Paying Yourself: Salary, Dividends, or Both
As the sole shareholder-director-officer, you can pay yourself a salary (an employment expense for the corporation, pensionable income for you), dividends (paid from after-tax corporate profits, taxed at a lower personal rate but without CPP contributions), or a combination of both.
The optimal mix depends on your income level, personal tax bracket, provincial small-business deduction eligibility, CPP goals, and whether you have a spouse or adult children to income-split with. This is squarely in your accountant's domain. Get professional tax advice before you start writing yourself cheques — the structure you choose in year one sets the tone for everything that follows. Tax rates and rules noted here apply as of writing; verify current figures with a tax professional.
Do You Need a Shareholders' Agreement?
With only one shareholder, a shareholders' agreement is not strictly necessary — there is no one to agree with. That said, it can be useful to draft a simple agreement now if you anticipate bringing in a co-founder or investor later. Starting with agreed-upon terms (share classes, transfer restrictions, drag-along rights) before a partner enters is far easier than negotiating after the fact.
Succession Planning: What Happens If You Can't Continue?
A one-person corporation depends entirely on one person. If you become incapacitated or die without a plan, the corporation may be paralysed — no one with authority to sign contracts, pay employees, or wind down operations.
Two documents to address this:
- A will that addresses what happens to your shares — whether they pass to a family member, are sold, or trigger a wind-down.
- A shareholder direction (sometimes called a corporate power of attorney) that gives a trusted individual authority to act as director in an incapacity scenario.

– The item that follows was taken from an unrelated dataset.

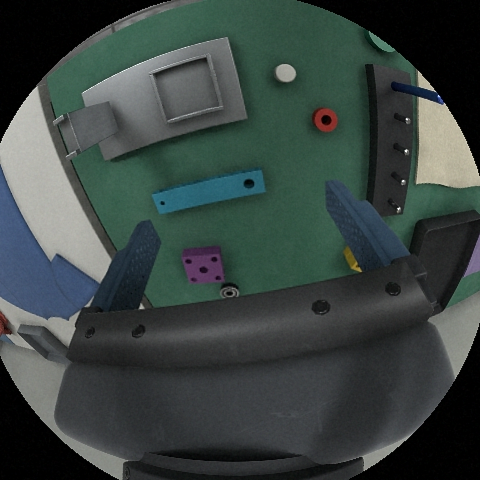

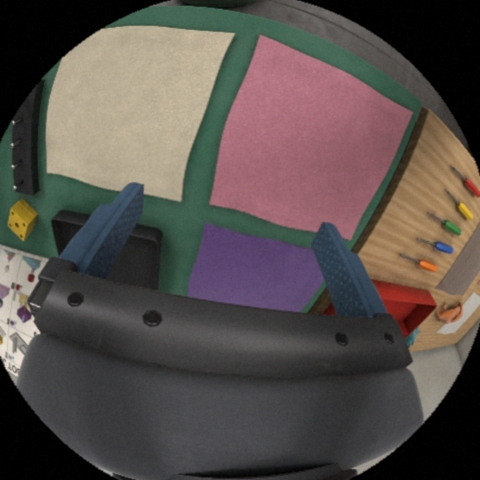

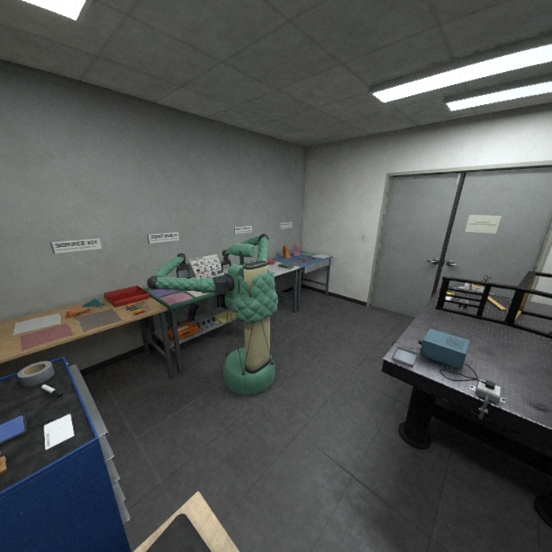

Neither document is complicated, but neither gets done if you assume you'll handle it later. Estates and corporate lawyers often work on these together.
Common Pitfalls to Avoid
- Letting the minute book lapse. It creates problems at tax time, on a sale, or with a lender.

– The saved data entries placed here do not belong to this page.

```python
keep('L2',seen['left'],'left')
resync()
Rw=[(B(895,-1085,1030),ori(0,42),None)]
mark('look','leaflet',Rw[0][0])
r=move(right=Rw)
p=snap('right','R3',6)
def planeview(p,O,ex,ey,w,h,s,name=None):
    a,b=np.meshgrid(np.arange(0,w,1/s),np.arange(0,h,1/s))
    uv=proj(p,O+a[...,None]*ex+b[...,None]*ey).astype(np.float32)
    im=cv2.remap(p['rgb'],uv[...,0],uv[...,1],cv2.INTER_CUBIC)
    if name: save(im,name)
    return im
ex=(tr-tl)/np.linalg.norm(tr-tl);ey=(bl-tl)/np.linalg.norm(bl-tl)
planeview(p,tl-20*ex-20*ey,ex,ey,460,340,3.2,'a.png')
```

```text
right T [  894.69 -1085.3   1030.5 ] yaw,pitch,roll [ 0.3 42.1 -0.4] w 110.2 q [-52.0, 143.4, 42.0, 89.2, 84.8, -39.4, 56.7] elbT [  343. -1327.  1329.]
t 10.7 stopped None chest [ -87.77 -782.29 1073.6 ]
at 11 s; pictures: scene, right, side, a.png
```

- Mixing personal and corporate finances. This is the fastest route to piercing the corporate veil.
- Forgetting annual returns. Dissolution is quiet and automatic — you may not find out until you try to do something with the company.

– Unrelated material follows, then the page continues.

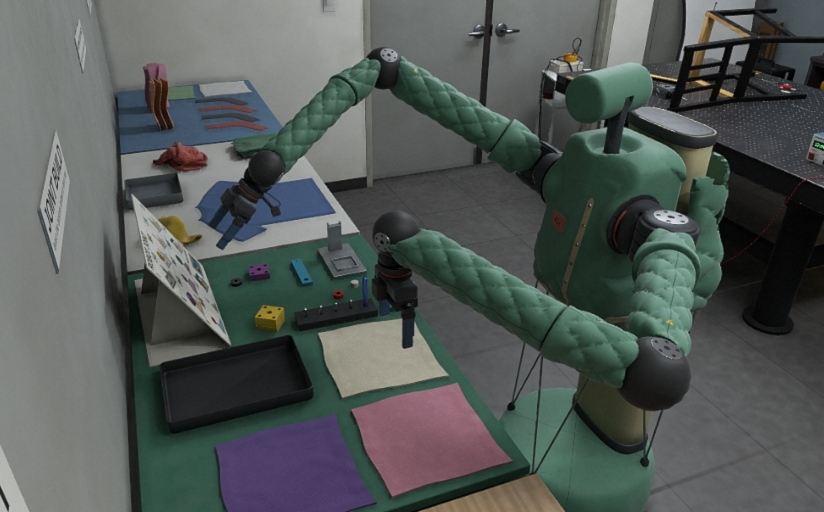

- Assuming no liabilities attach to you personally. Director liability for unremitted source deductions and HST is real, even in a one-person corporation.
- Waiting to talk to a lawyer and accountant until something goes wrong. The best time to structure things properly is before you sign your first contract as the corporation.
Frequently asked questions
Can one person really own and run an Ontario corporation entirely alone?
Yes. The OBCA permits a corporation with a single shareholder who is also the sole director and officer. There is no minimum number of people required, and — as of 2021 — no residency requirement for directors.
Do I still need to hold annual meetings if I'm the only shareholder?
You do need to satisfy the annual meeting requirement, but the OBCA allows you to sign a written resolution instead of holding a formal meeting. The key is that the resolution must be signed and kept in your minute book — it is not optional just because you are alone.
What personal liabilities can attach to a sole director?
Corporate limited liability is real but not absolute. Ontario directors can be personally liable for unpaid employee wages (up to six months), unremitted source deductions, and unremitted HST/GST. These liabilities exist regardless of whether you are the sole director or one of many.
Should I incorporate in Ontario or federally?
If you work primarily in Ontario, an OBCA incorporation is generally simpler and less expensive to maintain. Federal incorporation under the Canada Business Corporations Act makes more sense if you need name protection across multiple provinces or plan to operate nationally. A lawyer can help you weigh the trade-offs for your situation.